The sequential drug regime I was applied to 44 ALI cultures from 13 donors (Fig 4B-I and 4C-I) while drug regime II was tested using 81 ALI cultures from 18 donors (Fig 4B-II and 4C-II). The baseline TER values were similarly highly scattered (Min and Max Fig 4C-I and 4C-II). With drug regime I, ENaC was inhibited after pharmacological opening and closure of CFTR. Forskolin decreased TER by ~30% with respect to baseline, this effect being mostly counteracted by CFTRInh172 (increase up to ~90% of BAS.). Subsequent amiloride addition raised TER by ~30% respect to baseline, also revealing a minority of ALI cultures whose resistance rose into the >3000 Ω·cm2 (+AMI in Fig 4B-I also S2 Fig, panel B-I for changes in relative frequency distribution of values). Variability of response was reflected in the 13-fold difference between the Min and Max values (+AMI, Fig 4C-I). This rise in a minority of ALIs is an amiloride-driven effect and not an artefact of the regimen since it recurred when regime II was applied (no prior chloride transport modulation, Fig 4B-II and 4C-II).

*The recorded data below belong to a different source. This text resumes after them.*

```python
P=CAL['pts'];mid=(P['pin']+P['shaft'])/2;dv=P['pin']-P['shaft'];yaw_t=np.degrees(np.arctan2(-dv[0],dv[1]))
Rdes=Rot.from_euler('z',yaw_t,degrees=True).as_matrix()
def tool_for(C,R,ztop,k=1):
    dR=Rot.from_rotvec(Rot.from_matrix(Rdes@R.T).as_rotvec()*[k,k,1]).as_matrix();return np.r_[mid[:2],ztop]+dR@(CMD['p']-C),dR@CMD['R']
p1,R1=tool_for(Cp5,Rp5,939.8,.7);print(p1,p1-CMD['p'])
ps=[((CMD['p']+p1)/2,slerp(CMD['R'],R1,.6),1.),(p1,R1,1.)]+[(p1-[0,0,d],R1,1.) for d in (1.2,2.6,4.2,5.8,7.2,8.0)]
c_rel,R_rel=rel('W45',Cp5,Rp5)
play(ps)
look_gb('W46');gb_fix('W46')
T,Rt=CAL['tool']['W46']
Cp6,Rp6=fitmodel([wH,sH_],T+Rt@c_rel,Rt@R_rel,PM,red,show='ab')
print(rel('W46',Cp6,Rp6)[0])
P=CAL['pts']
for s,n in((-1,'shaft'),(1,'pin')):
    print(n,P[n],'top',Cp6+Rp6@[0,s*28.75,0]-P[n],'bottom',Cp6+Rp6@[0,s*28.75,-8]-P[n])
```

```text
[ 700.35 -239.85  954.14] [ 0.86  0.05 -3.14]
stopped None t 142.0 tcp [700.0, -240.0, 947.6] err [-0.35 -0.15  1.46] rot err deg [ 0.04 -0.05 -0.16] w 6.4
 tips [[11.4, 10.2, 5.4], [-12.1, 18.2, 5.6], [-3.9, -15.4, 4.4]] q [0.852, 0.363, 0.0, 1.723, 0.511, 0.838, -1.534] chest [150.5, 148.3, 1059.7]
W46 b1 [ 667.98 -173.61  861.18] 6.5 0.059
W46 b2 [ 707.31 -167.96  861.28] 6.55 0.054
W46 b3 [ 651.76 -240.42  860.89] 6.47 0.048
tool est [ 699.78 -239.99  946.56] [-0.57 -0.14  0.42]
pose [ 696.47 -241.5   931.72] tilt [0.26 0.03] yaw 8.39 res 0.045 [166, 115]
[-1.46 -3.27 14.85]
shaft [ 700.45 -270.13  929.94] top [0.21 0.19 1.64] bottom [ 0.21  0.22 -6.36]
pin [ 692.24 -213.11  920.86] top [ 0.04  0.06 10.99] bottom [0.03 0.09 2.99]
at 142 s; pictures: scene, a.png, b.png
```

Upon amiloride addition TER increased by ~40% with respect to baseline; again very high resistances were observed in a minority of ALIs (see also S2 Fig, panel B-II). Forskolin decreased TER to ~90% of BAS., while CFTRInh172 increased TER to ~35% above baseline. There was a considerable rise in the median value in the presence amiloride alone (from 815 to 1201), which was not observed in drug regime I when amiloride was added after forskolin and CFTRInh172. This suggests that amiloride exposure after CFTR modulation was acting on the epithelium differently with respect to TER when compared to amiloride administered alone. Non-parametric statistical analysis demonstrated no significant difference between groups except +FSK vs +AMI in drug regime I. Contrastingly, drug regime II showed no significant difference between BAS. and +FSK, or between +AMI and +CFTRInh172. See also S4 Fig (along with Tables E and F in S1 File, for mean data values) that shows how TER changes for all of the ALIs after the addition of drugs and also for the individual donor responses suggesting that certain individuals respond differently to drug administration. This variability prompted a deeper analysis.

Initial baseline vs rolling baseline approach to data analysis

These analytical complexities prompted us to re-examine drug induced effects on TER using a different approach reflective of the starting value of TER. First, we determined whether the baseline TER was predictive of the degree of change upon drug addition (Fig 5).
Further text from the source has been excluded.